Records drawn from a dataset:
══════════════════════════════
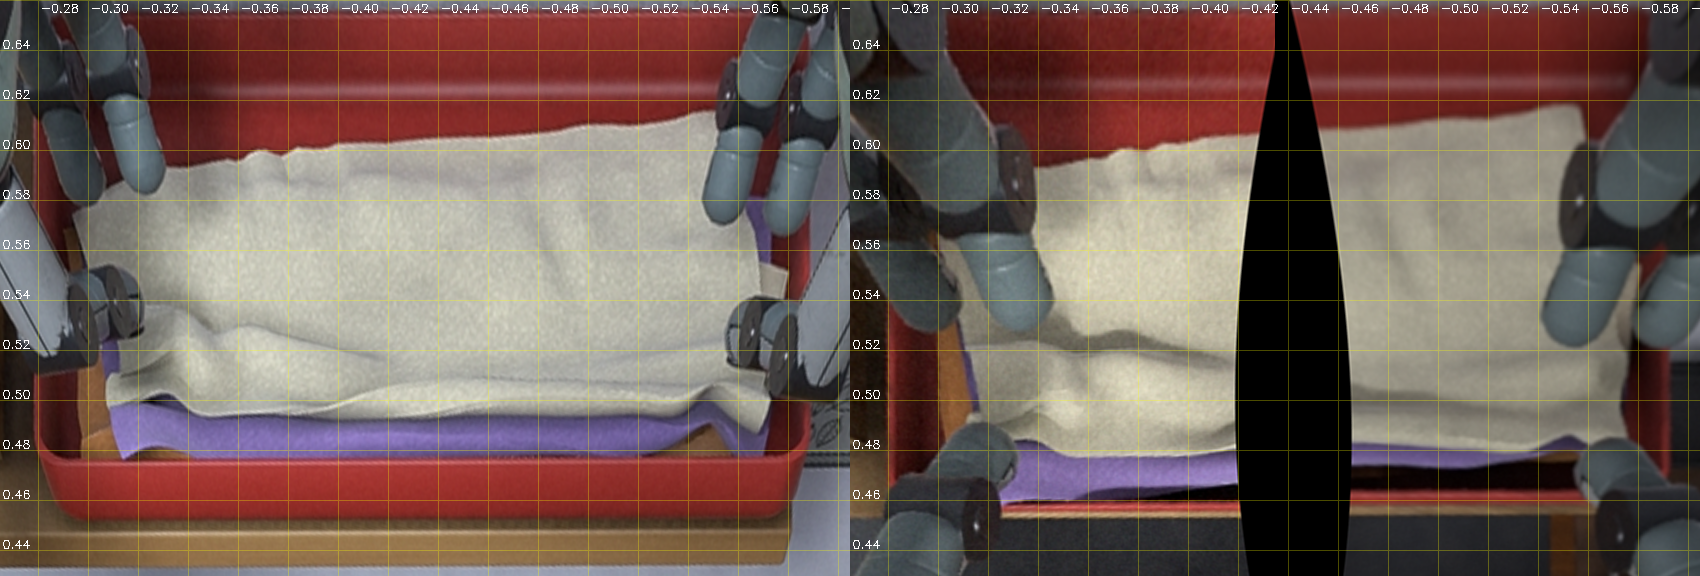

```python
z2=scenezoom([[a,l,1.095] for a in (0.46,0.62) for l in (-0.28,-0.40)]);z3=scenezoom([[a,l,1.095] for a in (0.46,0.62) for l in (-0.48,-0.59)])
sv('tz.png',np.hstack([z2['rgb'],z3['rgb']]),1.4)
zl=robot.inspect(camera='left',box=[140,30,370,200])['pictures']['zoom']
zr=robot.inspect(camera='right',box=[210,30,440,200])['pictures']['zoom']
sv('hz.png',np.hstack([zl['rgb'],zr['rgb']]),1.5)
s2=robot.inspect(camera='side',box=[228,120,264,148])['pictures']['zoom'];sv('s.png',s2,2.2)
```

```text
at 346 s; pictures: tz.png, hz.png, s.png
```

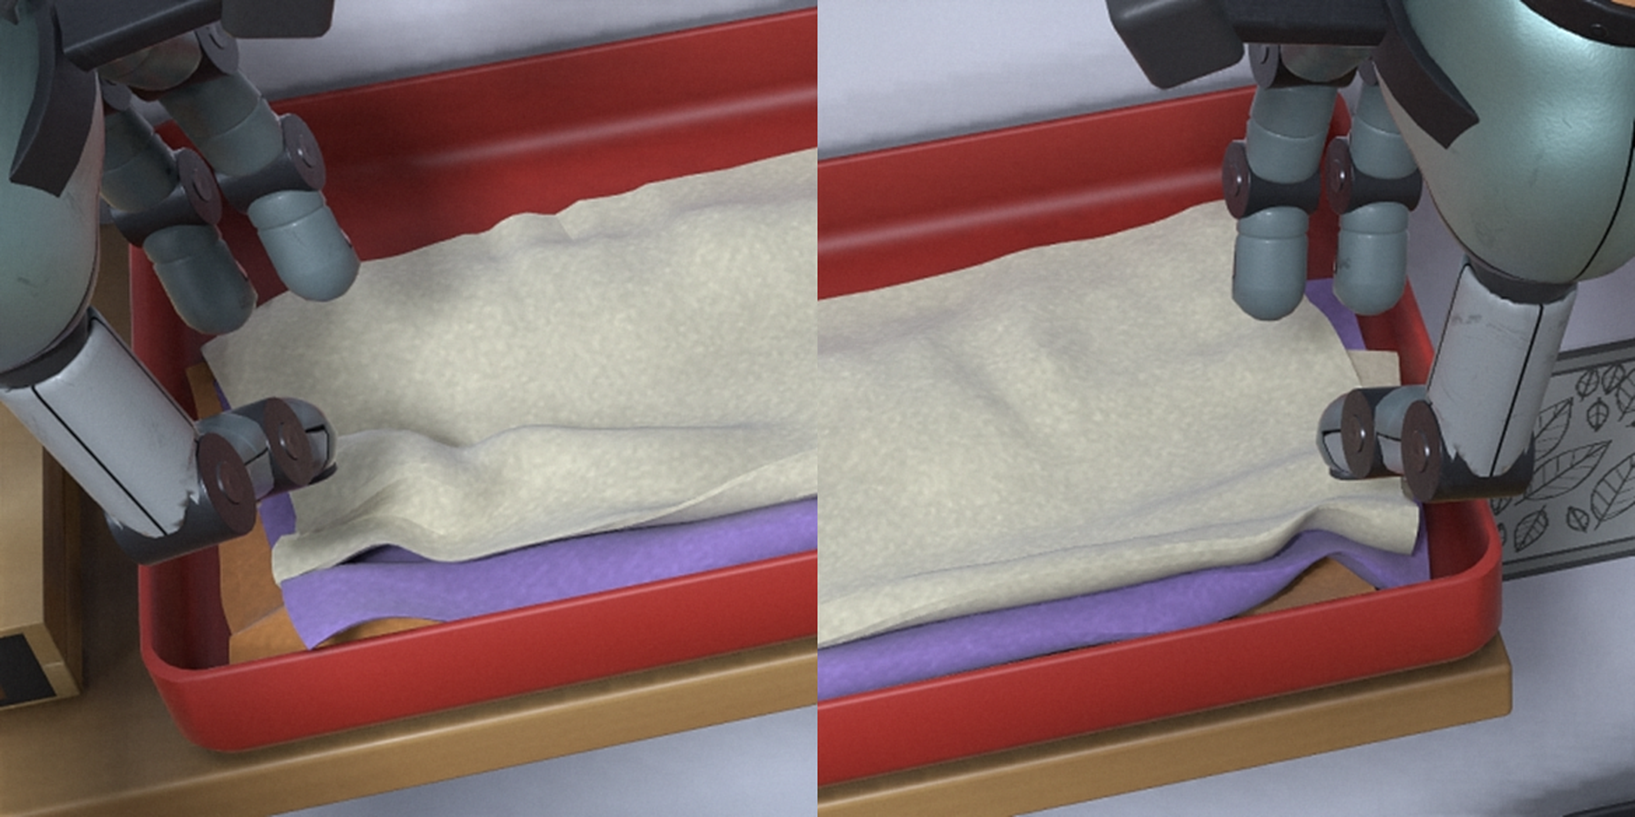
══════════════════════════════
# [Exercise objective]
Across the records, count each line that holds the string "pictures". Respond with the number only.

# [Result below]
4